Ankothrips yuccae

Scientific classification
- Kingdom: Animalia
- Phylum: Arthropoda
- Class: Insecta
- Order: Thysanoptera
- Family: Melanthripidae
- Genus: Ankothrips
- Species: A. yuccae
- Binomial name: Ankothrips yuccae Moulton, 1926

= Ankothrips yuccae =

- Authority: Moulton, 1926

Species of thrip

Ankothrips yuccae is a species of thrip in the family Melanthripidae. Its host plant is Yucca whipplei.

==Description==
Both sexes are winged, with light brown to brown body, legs and antennae, with antennal segments 3-4 paler and forewings fuscous with its base a little bit paler. Its antennae has nine segments, the ninth longer the eight, sensoria transverse on the third- fourth, the second segment apex prolonged ventro-laterally into serrate lobe. Head with ocellar setae I arising on conical, slightly bifurcate tubercle, the third setae arise within ocellar triangle. It hears with 3 pairs of prominent postocular setae and the pronotum posterior margin with 5 pairs of prominent setae.
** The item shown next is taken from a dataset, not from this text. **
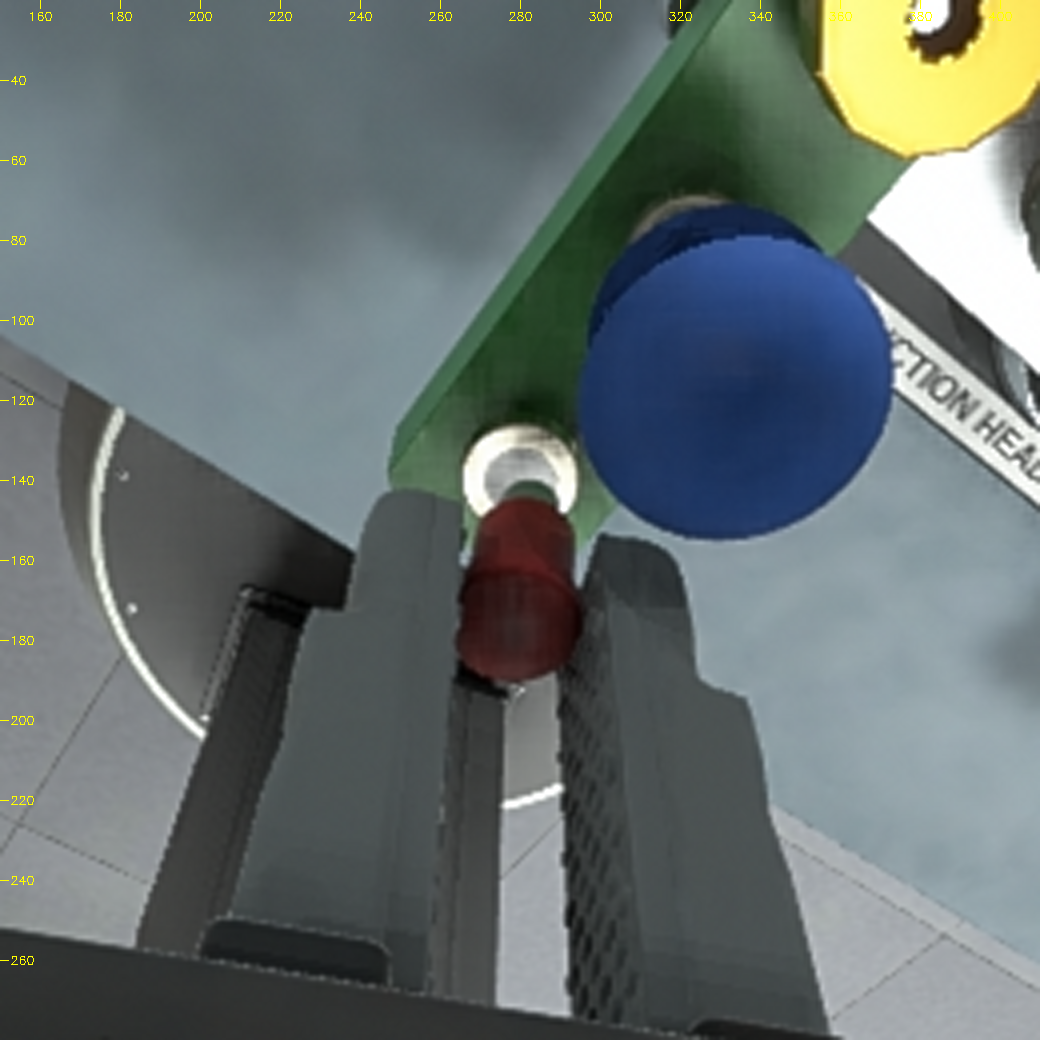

Mesonotum has microtrichia, Metanotum striate medially, with median setae near posterior margin. The 8th abdominal tergite median setae scarcely 0.3 as long as tergite; tergite 10 with paired trichobothria well developed. Sixth sternite posterior margin with pair of lobes each bearing two setae at base.

==Ecology==
Ankothrips yuccae breeds on Yucca whipplei without leaving major harm in California. It has no known vectors.